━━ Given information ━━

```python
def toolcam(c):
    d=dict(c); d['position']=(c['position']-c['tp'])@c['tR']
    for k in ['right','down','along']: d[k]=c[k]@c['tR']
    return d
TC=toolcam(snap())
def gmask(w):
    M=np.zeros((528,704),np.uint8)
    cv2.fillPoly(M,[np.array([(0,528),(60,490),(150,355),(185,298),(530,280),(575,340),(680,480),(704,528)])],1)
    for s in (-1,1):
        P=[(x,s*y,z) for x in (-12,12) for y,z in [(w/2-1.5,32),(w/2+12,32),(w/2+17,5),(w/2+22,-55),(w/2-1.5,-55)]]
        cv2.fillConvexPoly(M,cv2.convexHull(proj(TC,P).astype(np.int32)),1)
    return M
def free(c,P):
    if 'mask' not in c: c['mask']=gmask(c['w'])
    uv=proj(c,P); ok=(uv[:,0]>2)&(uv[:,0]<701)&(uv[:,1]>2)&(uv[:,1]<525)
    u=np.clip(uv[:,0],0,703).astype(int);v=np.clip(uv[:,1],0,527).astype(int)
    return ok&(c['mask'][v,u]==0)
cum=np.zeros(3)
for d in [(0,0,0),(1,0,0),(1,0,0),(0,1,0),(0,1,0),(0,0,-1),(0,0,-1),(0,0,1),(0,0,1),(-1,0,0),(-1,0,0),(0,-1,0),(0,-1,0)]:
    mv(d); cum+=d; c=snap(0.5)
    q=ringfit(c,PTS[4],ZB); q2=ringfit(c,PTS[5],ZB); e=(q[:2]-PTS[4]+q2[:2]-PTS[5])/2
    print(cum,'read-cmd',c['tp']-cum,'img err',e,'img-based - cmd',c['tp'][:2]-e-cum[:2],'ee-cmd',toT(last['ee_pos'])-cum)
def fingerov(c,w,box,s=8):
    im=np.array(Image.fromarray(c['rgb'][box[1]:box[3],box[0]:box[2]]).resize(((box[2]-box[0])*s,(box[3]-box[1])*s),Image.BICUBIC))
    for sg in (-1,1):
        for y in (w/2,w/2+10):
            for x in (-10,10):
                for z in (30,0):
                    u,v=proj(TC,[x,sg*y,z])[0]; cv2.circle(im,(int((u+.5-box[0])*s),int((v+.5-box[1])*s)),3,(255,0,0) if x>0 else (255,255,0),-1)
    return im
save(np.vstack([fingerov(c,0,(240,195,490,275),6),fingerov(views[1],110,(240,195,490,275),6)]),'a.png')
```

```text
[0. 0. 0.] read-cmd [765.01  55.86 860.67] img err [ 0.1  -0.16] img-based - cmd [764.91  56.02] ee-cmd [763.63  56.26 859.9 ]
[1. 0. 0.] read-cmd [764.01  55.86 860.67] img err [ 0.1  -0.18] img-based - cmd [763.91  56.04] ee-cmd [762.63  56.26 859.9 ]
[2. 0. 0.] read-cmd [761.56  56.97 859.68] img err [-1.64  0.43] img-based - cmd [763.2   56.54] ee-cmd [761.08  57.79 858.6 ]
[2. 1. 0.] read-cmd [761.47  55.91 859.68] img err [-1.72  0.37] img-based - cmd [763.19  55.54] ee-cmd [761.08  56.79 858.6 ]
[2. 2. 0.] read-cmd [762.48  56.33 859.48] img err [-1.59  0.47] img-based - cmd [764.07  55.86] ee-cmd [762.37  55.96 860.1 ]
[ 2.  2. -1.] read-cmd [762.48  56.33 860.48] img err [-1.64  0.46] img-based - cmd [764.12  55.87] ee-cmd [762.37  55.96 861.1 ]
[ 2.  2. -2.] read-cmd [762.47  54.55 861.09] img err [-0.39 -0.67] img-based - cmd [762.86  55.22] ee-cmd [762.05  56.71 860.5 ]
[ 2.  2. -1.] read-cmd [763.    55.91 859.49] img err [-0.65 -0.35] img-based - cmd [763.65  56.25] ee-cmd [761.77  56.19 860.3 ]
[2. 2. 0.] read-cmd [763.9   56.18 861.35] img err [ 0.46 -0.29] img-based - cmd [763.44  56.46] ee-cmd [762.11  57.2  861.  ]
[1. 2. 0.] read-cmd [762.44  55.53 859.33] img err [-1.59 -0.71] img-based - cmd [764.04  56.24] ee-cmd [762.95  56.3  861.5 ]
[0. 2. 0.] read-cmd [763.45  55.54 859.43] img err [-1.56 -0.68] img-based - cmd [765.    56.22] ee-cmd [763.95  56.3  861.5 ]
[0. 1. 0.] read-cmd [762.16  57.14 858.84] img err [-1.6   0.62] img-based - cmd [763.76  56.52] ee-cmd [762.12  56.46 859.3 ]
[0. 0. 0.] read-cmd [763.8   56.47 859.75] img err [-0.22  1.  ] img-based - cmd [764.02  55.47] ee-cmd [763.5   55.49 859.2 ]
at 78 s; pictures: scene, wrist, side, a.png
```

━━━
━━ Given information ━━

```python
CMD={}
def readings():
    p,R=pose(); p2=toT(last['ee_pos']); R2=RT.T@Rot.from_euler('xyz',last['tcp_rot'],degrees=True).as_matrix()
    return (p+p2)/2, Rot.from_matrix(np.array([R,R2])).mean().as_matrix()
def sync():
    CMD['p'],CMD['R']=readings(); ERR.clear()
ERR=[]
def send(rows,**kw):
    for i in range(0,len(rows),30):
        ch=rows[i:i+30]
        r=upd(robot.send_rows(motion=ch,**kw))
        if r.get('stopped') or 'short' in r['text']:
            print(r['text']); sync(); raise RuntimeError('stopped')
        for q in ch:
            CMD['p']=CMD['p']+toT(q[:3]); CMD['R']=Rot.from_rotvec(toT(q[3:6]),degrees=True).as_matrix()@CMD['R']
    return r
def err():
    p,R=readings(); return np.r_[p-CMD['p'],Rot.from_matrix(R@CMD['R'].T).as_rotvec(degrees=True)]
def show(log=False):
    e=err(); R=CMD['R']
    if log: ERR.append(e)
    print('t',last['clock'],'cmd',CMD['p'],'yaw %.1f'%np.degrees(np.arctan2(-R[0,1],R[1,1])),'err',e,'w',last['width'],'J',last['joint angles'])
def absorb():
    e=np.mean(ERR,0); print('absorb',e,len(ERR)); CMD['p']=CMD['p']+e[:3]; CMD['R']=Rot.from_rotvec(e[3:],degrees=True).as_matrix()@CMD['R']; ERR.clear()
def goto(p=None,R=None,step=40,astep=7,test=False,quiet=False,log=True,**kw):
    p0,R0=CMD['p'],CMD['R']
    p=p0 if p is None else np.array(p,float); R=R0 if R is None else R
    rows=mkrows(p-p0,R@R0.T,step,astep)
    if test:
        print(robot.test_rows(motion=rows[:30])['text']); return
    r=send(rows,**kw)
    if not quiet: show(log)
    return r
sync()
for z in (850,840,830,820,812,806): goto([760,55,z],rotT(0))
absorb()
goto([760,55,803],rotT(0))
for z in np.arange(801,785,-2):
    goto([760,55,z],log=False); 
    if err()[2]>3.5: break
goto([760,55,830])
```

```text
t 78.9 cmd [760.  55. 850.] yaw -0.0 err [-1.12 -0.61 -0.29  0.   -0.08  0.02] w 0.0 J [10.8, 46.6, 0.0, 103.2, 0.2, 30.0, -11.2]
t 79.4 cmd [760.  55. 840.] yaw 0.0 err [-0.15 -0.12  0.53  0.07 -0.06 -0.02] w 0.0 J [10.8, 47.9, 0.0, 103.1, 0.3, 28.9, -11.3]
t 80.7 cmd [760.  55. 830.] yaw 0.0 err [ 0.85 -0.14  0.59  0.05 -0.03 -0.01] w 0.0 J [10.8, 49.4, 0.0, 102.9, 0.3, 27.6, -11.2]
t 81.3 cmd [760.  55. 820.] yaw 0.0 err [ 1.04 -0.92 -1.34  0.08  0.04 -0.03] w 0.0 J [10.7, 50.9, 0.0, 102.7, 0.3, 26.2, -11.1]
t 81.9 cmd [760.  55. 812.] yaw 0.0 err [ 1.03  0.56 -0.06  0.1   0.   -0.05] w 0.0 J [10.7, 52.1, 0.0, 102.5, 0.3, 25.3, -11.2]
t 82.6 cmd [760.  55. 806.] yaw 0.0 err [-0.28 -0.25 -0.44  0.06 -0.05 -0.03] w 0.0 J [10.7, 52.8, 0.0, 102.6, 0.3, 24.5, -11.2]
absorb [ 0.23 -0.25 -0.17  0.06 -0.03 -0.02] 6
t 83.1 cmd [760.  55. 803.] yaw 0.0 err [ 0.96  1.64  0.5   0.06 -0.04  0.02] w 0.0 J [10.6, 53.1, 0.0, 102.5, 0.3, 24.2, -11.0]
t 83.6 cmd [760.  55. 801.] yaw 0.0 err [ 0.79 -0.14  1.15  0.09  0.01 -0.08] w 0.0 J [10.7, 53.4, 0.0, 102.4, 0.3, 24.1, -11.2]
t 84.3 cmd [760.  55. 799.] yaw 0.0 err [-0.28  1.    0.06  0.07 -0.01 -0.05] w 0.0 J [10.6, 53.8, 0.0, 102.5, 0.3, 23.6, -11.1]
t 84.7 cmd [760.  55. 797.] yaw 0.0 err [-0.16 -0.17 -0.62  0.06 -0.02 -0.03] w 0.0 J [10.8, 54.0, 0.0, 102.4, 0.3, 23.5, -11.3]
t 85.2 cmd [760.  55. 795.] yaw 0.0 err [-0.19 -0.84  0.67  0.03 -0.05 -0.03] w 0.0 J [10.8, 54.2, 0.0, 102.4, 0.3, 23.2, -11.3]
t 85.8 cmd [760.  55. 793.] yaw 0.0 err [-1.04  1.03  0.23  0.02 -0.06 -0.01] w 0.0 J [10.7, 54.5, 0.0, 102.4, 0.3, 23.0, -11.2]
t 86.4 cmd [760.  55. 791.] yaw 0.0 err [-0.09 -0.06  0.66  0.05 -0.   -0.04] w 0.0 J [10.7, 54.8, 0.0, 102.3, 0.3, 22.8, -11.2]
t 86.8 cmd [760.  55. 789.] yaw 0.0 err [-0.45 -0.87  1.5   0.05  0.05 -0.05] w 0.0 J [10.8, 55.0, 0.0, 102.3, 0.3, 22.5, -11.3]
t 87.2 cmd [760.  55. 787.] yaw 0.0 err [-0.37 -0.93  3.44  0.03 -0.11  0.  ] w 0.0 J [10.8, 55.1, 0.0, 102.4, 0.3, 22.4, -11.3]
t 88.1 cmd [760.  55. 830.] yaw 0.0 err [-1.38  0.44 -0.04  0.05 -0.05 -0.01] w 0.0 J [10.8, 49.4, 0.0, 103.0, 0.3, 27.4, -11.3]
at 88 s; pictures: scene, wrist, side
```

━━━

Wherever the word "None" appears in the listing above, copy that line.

def goto(p=None,R=None,step=40,astep=7,test=False,quiet=False,log=True,**kw):
    p=p0 if p is None else np.array(p,float); R=R0 if R is None else R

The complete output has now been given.